Bioluminescent ctenophore, Stuart Thomson

In the long, dark Arctic winters how do animals find food or avoid being eaten? How does the food web stay active? Well, with little light from the Sun, scientists have found that Arctic marine organisms use the same method to see in the dark as their deep-sea relatives: bioluminescence.

Researchers from the University of Delaware began studying how sea life copes with continuous winter darkness in Svalbard, Norway, in 2012. The region is home to a globally important fishery, and there is concern that climate change may affect the zooplankton that valuable species such as cod and herring consume.

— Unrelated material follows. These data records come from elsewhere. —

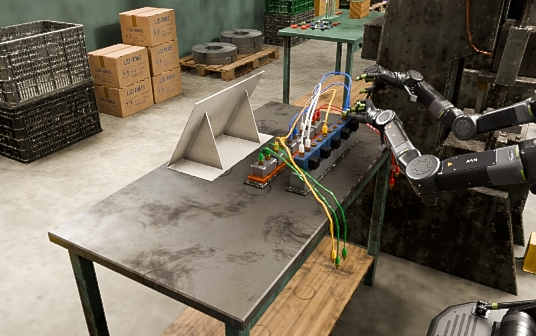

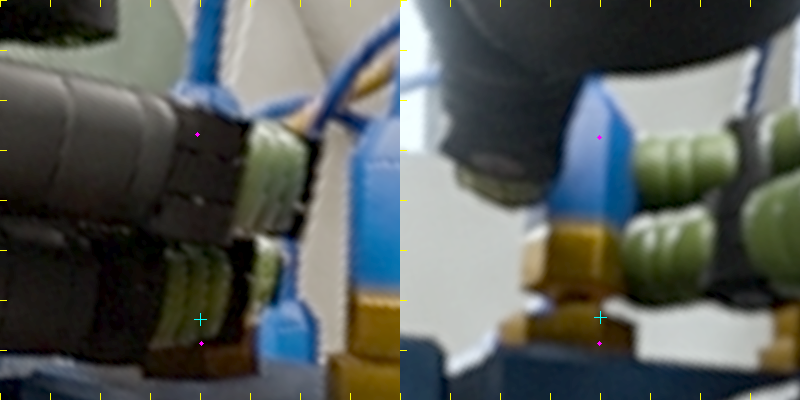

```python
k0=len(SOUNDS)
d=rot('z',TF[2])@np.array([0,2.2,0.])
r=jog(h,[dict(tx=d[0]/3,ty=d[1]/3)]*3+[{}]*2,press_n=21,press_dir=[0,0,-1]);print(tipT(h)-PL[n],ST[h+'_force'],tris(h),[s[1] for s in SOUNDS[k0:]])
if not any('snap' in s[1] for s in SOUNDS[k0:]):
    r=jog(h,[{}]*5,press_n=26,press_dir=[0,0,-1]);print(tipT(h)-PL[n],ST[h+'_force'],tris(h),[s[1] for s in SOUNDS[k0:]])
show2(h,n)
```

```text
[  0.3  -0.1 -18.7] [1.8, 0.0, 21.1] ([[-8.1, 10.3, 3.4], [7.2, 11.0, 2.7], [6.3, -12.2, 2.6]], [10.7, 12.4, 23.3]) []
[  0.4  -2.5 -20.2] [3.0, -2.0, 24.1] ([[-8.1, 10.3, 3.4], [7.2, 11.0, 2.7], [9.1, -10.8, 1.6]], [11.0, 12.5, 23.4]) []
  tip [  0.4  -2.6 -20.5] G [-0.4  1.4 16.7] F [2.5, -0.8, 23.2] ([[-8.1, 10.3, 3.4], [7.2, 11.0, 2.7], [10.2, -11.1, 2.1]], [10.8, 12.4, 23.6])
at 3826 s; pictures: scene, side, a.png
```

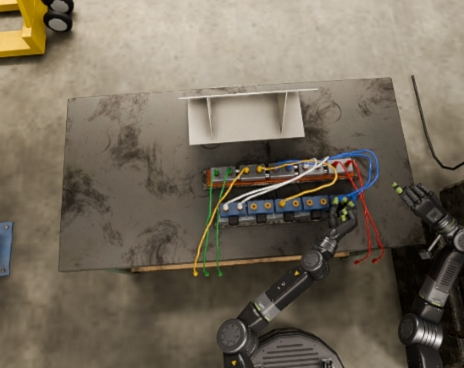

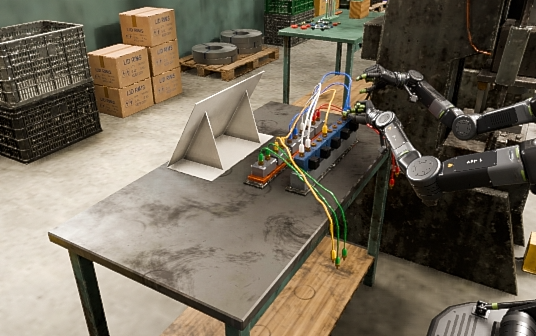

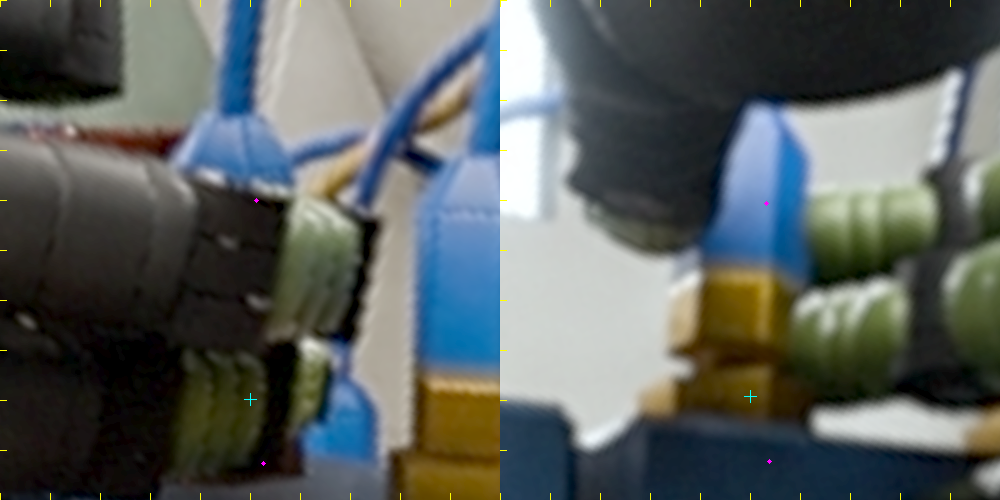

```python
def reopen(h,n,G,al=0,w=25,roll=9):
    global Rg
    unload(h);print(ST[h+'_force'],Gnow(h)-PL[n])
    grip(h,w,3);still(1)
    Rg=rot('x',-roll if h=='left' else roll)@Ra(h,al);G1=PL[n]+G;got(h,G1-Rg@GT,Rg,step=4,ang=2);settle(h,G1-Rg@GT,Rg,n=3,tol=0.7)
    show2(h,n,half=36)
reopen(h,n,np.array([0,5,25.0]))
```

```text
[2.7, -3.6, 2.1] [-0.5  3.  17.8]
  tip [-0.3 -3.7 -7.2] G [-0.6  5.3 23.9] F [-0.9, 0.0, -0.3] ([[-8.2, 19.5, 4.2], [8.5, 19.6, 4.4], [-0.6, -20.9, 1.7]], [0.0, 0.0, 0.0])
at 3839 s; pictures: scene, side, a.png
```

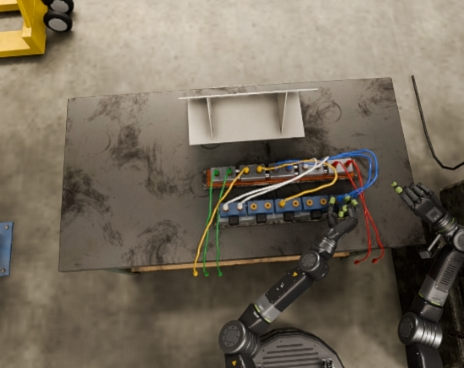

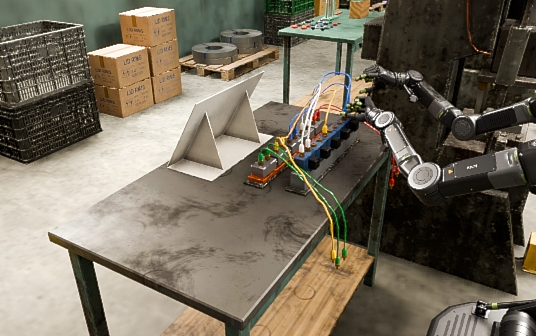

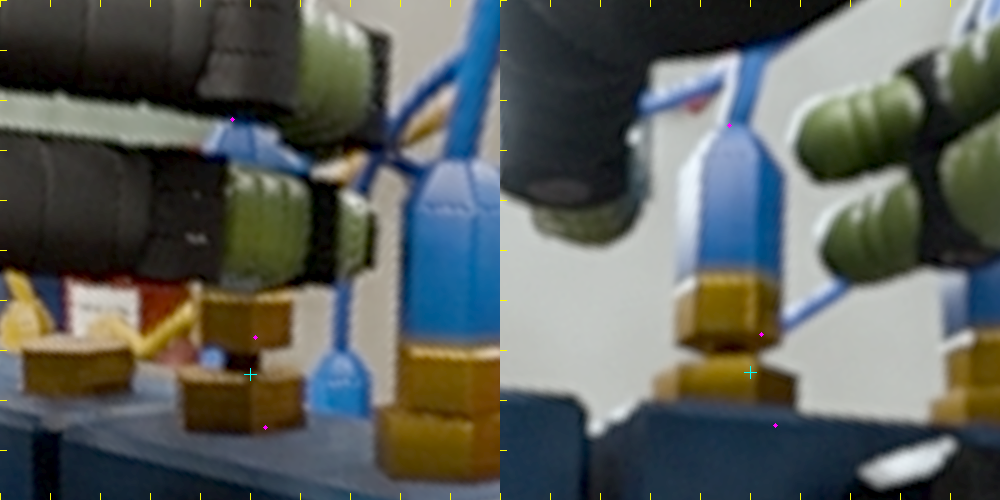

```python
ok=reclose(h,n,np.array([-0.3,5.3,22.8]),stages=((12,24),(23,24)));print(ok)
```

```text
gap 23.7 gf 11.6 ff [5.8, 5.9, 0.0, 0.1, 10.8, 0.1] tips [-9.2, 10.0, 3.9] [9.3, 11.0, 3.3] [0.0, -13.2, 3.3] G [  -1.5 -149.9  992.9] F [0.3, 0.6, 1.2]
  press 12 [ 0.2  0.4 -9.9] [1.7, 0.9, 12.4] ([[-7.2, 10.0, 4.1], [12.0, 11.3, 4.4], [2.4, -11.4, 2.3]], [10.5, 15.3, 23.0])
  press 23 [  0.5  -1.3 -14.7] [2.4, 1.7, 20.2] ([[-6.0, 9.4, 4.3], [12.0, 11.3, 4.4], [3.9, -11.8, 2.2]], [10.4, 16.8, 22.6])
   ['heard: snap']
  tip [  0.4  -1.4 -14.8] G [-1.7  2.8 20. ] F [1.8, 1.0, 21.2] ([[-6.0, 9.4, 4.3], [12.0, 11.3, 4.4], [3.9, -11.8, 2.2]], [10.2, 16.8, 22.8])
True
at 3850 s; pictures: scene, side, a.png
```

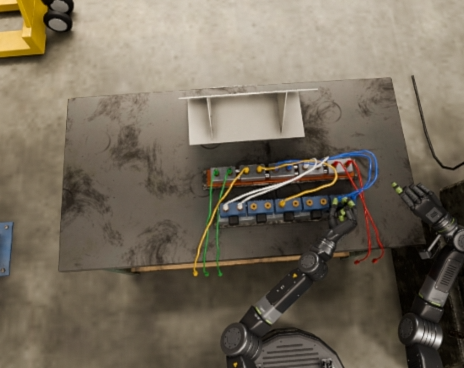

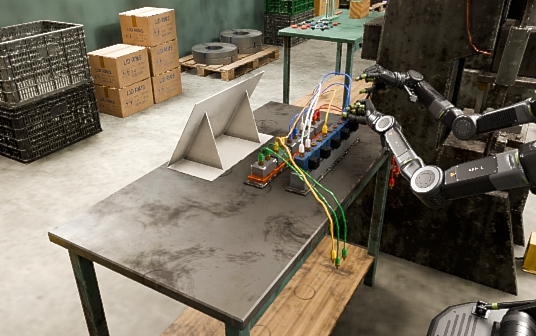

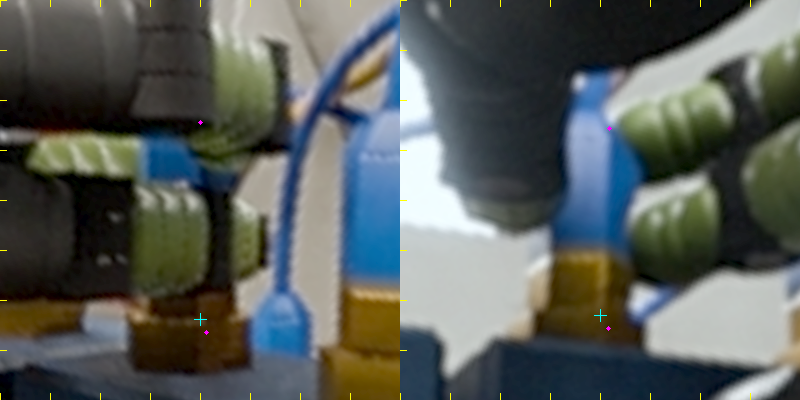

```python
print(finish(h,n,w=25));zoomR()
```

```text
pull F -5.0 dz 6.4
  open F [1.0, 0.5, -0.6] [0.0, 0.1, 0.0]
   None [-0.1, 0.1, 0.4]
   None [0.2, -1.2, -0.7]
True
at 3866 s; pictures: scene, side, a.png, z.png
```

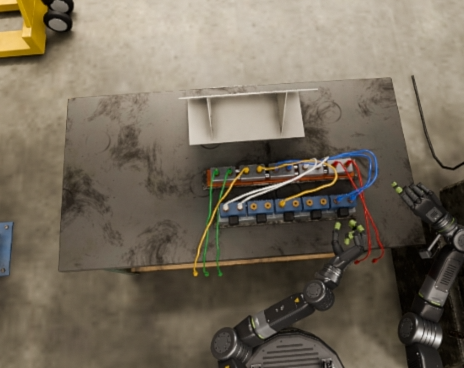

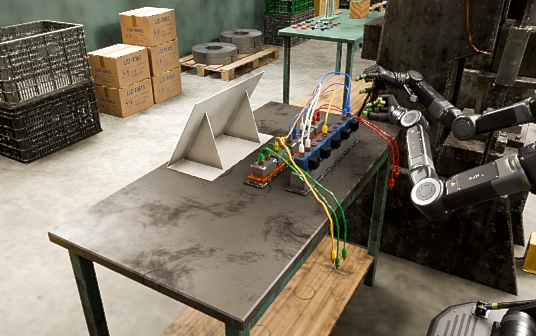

Prevailing scientific thought was that the food web remained dormant during the polar night, but the researchers discovered that just under the surface, about 30 meters (100 feet) below, ecological activity thrives. Their findings were published last week in Scientific Reports.

“It turns out that approximately 100 feet in depth is an important transition zone,” says co-author Jonathan Cohen. It is at this depth, he and his colleagues say, that atmospheric sunlight diminishes in the water column and bioluminescence from marine organisms becomes the dominant light source. It also is the site of significant changes in the make-up of luminescent organisms present in the water column because as depth increases, the amount of bioluminescence also increases, and the zooplankton community composition changes.

“As you go deeper into the water, we saw fewer dinoflagellates and more copepods, krill and ctenophores, which give off brighter bioluminescent light,” Cohen explains. “When the sky gets brighter at midday during the polar night period there is more atmospheric light available underwater for predation than at night, so marine organisms like copepods retreat lower into the water column where it is darker. We wanted to know how this light interacted with bioluminescence to influence life in the water column.”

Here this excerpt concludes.